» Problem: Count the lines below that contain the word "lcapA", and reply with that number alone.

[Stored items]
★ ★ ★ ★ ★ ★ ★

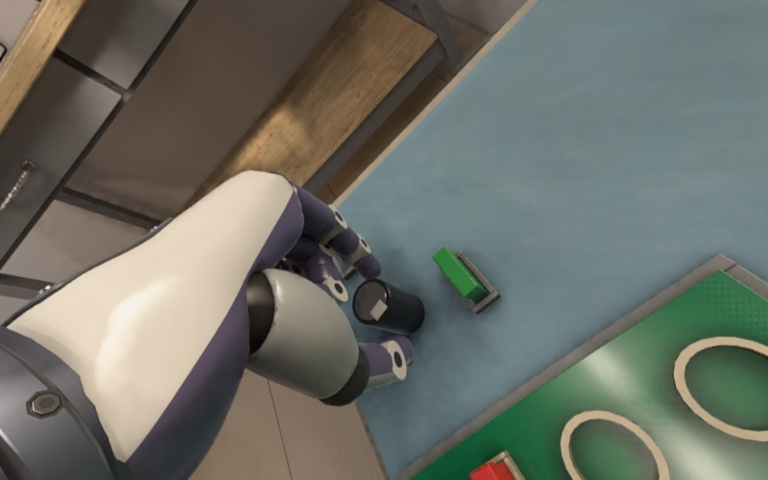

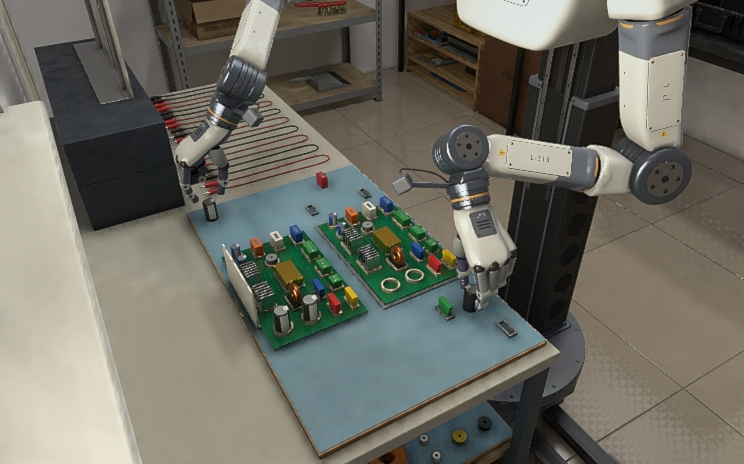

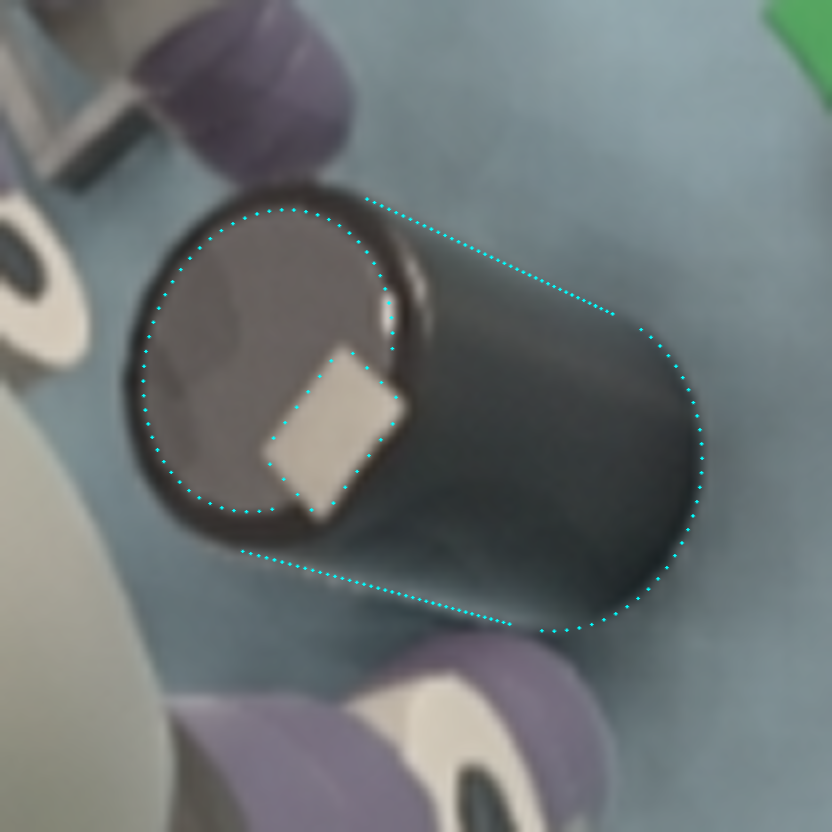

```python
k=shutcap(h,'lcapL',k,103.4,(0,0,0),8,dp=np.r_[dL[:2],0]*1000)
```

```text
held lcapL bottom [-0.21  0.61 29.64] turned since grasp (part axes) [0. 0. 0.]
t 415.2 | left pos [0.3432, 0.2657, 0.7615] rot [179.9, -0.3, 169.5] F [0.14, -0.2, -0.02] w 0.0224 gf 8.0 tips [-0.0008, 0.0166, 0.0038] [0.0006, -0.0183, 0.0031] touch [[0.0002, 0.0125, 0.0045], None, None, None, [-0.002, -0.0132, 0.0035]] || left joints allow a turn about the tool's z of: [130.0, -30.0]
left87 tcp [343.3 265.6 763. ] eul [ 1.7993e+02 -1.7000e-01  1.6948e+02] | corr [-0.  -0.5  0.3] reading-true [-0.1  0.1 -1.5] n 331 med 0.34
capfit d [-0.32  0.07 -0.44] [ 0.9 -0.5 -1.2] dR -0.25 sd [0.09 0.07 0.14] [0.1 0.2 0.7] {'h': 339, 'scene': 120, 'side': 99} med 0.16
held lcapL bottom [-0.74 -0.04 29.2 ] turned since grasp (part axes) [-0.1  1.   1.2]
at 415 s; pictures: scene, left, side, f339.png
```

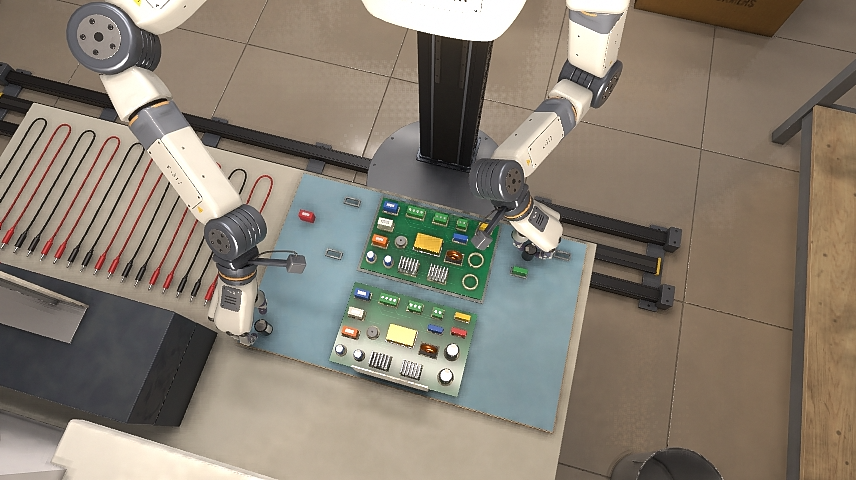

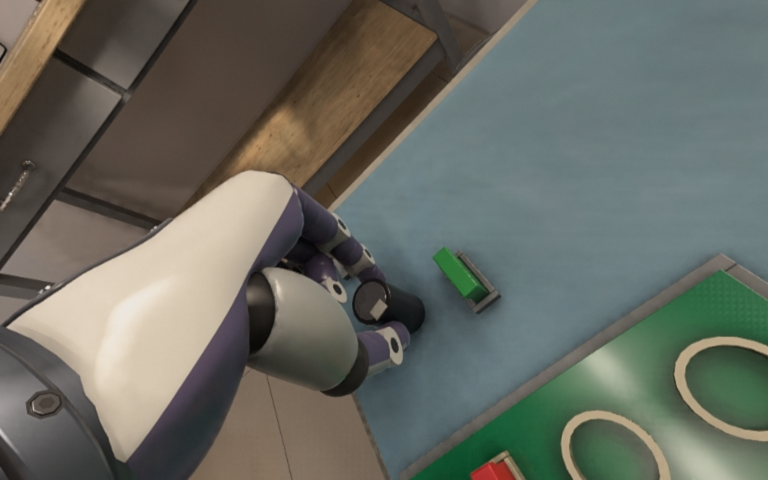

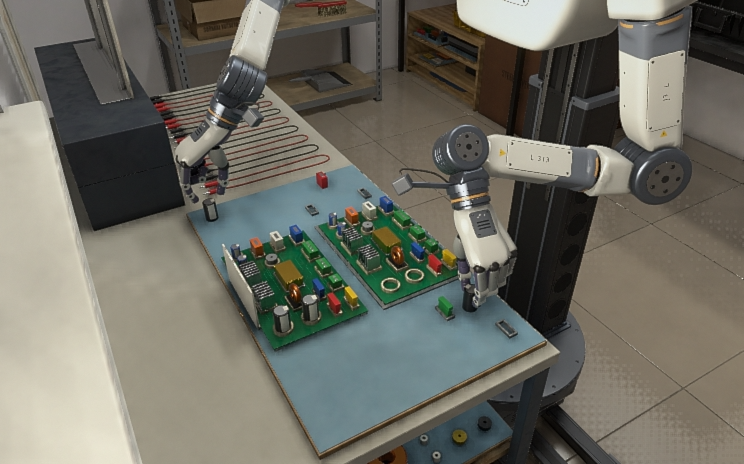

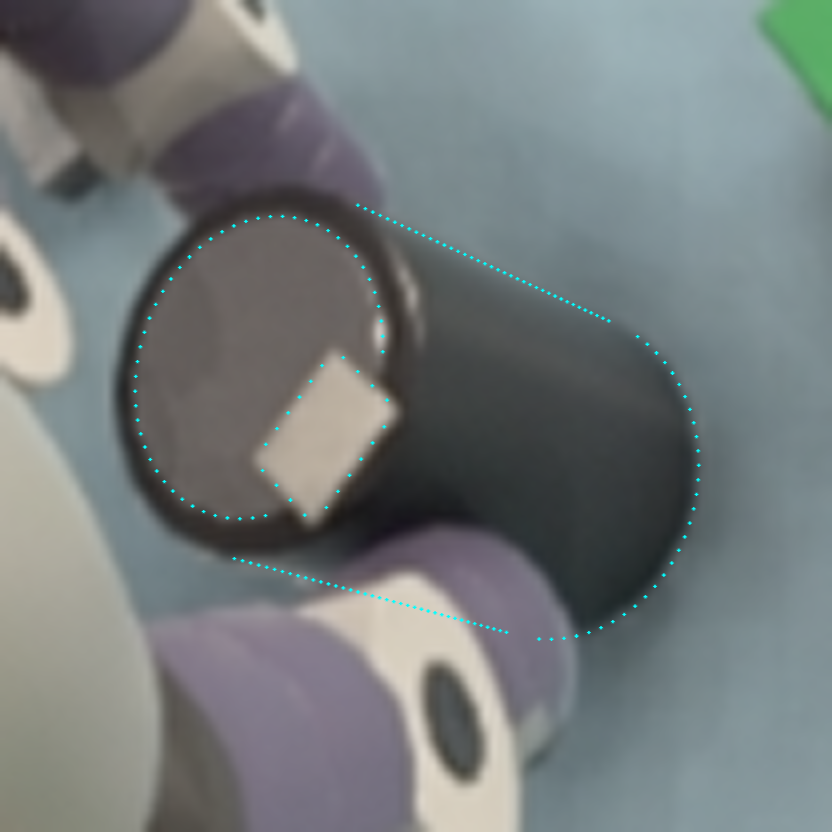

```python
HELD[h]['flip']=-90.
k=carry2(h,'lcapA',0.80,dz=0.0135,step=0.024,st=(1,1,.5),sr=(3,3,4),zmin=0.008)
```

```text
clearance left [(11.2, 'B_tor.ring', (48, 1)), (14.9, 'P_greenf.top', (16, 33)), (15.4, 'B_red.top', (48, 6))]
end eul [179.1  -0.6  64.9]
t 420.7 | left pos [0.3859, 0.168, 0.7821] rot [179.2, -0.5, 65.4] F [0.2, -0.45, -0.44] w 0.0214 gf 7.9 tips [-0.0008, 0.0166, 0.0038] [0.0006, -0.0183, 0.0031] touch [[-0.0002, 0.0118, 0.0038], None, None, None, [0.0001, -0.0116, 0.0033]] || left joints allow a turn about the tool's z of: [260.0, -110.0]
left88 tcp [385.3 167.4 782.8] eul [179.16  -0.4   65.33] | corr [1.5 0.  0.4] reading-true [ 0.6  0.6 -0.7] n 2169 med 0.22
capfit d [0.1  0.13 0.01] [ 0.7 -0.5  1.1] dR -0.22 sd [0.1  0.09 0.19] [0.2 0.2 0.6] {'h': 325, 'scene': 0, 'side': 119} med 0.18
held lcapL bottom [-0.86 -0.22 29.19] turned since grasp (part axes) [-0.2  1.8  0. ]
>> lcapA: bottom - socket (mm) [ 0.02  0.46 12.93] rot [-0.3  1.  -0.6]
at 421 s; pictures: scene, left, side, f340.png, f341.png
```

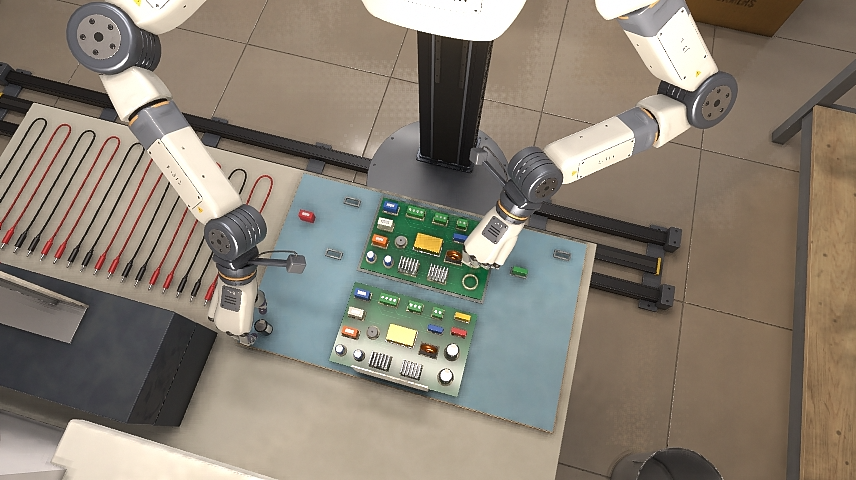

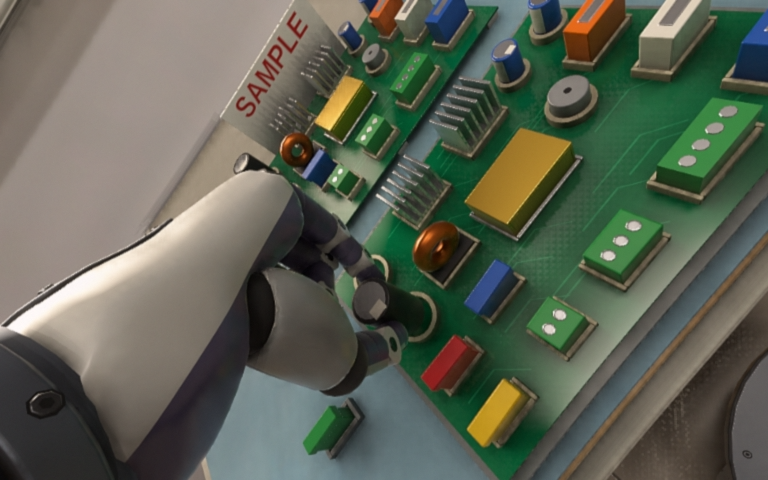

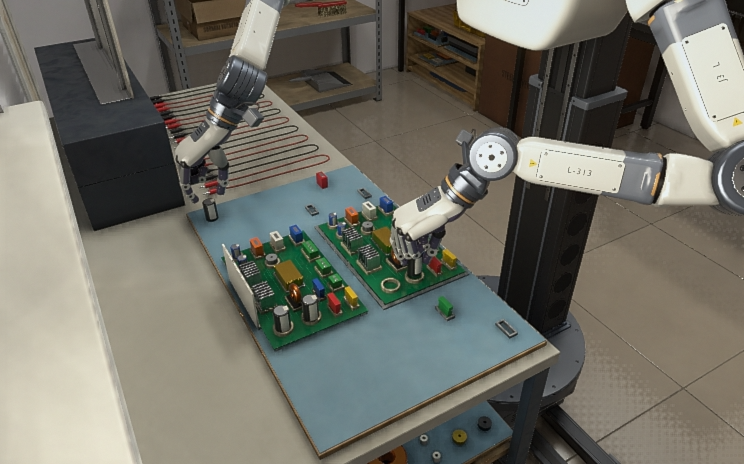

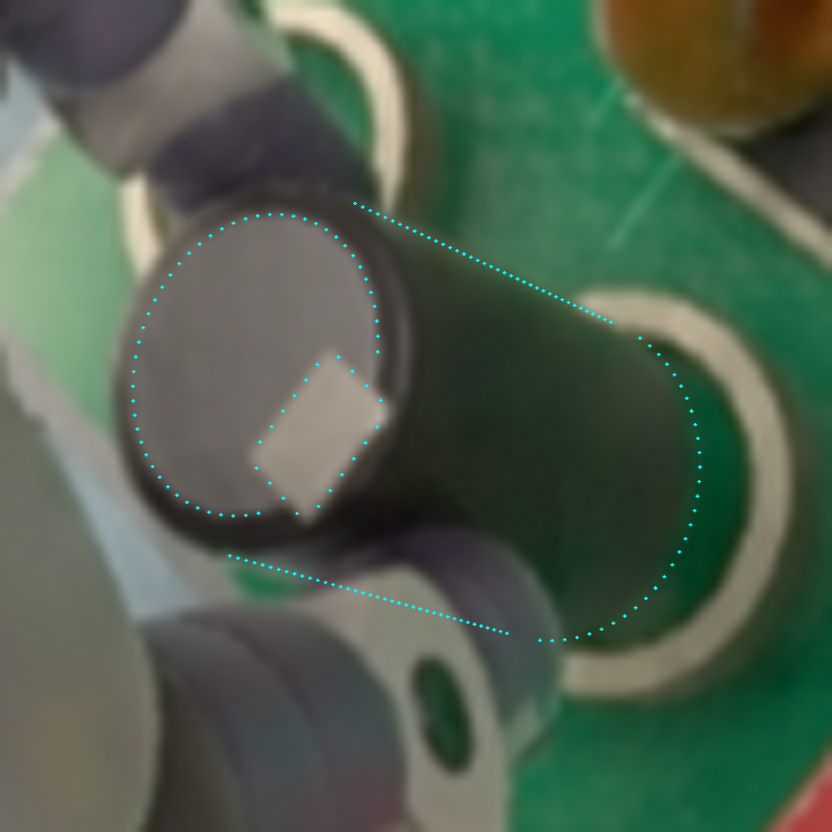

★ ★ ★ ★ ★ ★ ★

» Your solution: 2